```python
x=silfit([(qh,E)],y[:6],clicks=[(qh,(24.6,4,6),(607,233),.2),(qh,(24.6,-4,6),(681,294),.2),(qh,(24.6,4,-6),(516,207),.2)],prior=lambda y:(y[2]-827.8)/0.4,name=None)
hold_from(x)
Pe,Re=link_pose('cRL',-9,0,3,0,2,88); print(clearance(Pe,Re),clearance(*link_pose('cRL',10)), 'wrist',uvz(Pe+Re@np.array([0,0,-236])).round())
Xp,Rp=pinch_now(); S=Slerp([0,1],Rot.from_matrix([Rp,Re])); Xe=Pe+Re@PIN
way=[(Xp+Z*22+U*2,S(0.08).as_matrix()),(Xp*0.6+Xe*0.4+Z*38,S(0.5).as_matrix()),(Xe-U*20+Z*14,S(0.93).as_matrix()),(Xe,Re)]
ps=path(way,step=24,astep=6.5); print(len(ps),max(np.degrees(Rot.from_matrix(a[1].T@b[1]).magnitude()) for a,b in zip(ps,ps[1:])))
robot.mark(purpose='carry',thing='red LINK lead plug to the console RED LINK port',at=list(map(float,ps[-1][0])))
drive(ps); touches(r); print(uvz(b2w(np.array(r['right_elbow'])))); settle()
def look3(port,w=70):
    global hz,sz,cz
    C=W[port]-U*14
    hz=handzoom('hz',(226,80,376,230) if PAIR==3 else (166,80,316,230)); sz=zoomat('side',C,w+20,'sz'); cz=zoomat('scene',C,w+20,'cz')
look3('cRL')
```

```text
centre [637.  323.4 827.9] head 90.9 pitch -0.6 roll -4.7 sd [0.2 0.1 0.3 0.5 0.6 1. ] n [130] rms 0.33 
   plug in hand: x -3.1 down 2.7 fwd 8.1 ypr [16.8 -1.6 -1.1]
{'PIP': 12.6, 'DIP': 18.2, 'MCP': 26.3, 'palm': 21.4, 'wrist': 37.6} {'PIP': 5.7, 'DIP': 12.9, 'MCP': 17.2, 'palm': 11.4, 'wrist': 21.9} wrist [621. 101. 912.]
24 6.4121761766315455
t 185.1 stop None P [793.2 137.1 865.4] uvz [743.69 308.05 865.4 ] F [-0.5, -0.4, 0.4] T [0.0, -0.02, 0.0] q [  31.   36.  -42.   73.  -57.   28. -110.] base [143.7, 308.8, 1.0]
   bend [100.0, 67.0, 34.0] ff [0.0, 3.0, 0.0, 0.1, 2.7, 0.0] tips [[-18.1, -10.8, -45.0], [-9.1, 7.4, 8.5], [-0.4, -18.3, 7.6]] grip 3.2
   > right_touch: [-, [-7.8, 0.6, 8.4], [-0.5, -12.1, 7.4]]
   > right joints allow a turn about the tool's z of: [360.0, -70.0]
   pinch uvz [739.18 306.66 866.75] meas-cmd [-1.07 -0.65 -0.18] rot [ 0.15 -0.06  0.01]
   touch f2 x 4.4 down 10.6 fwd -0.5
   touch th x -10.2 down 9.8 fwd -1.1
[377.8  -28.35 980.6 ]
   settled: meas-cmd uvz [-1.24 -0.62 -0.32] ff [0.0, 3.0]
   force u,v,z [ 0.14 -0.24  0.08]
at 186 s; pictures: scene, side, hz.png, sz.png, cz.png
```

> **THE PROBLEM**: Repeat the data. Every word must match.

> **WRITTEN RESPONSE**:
```python
x=silfit([(qh,E)],y[:6],clicks=[(qh,(24.6,4,6),(607,233),.2),(qh,(24.6,-4,6),(681,294),.2),(qh,(24.6,4,-6),(516,207),.2)],prior=lambda y:(y[2]-827.8)/0.4,name=None)
hold_from(x)
Pe,Re=link_pose('cRL',-9,0,3,0,2,88); print(clearance(Pe,Re),clearance(*link_pose('cRL',10)), 'wrist',uvz(Pe+Re@np.array([0,0,-236])).round())
Xp,Rp=pinch_now(); S=Slerp([0,1],Rot.from_matrix([Rp,Re])); Xe=Pe+Re@PIN
way=[(Xp+Z*22+U*2,S(0.08).as_matrix()),(Xp*0.6+Xe*0.4+Z*38,S(0.5).as_matrix()),(Xe-U*20+Z*14,S(0.93).as_matrix()),(Xe,Re)]
ps=path(way,step=24,astep=6.5); print(len(ps),max(np.degrees(Rot.from_matrix(a[1].T@b[1]).magnitude()) for a,b in zip(ps,ps[1:])))
robot.mark(purpose='carry',thing='red LINK lead plug to the console RED LINK port',at=list(map(float,ps[-1][0])))
drive(ps); touches(r); print(uvz(b2w(np.array(r['right_elbow'])))); settle()
def look3(port,w=70):
    global hz,sz,cz
    C=W[port]-U*14
    hz=handzoom('hz',(226,80,376,230) if PAIR==3 else (166,80,316,230)); sz=zoomat('side',C,w+20,'sz'); cz=zoomat('scene',C,w+20,'cz')
look3('cRL')
```

```text
centre [637.  323.4 827.9] head 90.9 pitch -0.6 roll -4.7 sd [0.2 0.1 0.3 0.5 0.6 1. ] n [130] rms 0.33 
   plug in hand: x -3.1 down 2.7 fwd 8.1 ypr [16.8 -1.6 -1.1]
{'PIP': 12.6, 'DIP': 18.2, 'MCP': 26.3, 'palm': 21.4, 'wrist': 37.6} {'PIP': 5.7, 'DIP': 12.9, 'MCP': 17.2, 'palm': 11.4, 'wrist': 21.9} wrist [621. 101. 912.]
24 6.4121761766315455
t 185.1 stop None P [793.2 137.1 865.4] uvz [743.69 308.05 865.4 ] F [-0.5, -0.4, 0.4] T [0.0, -0.02, 0.0] q [  31.   36.  -42.   73.  -57.   28. -110.] base [143.7, 308.8, 1.0]
   bend [100.0, 67.0, 34.0] ff [0.0, 3.0, 0.0, 0.1, 2.7, 0.0] tips [[-18.1, -10.8, -45.0], [-9.1, 7.4, 8.5], [-0.4, -18.3, 7.6]] grip 3.2
   > right_touch: [-, [-7.8, 0.6, 8.4], [-0.5, -12.1, 7.4]]
   > right joints allow a turn about the tool's z of: [360.0, -70.0]
   pinch uvz [739.18 306.66 866.75] meas-cmd [-1.07 -0.65 -0.18] rot [ 0.15 -0.06  0.01]
   touch f2 x 4.4 down 10.6 fwd -0.5
   touch th x -10.2 down 9.8 fwd -1.1
[377.8  -28.35 980.6 ]
   settled: meas-cmd uvz [-1.24 -0.62 -0.32] ff [0.0, 3.0]
   force u,v,z [ 0.14 -0.24  0.08]
at 186 s; pictures: scene, side, hz.png, sz.png, cz.png
```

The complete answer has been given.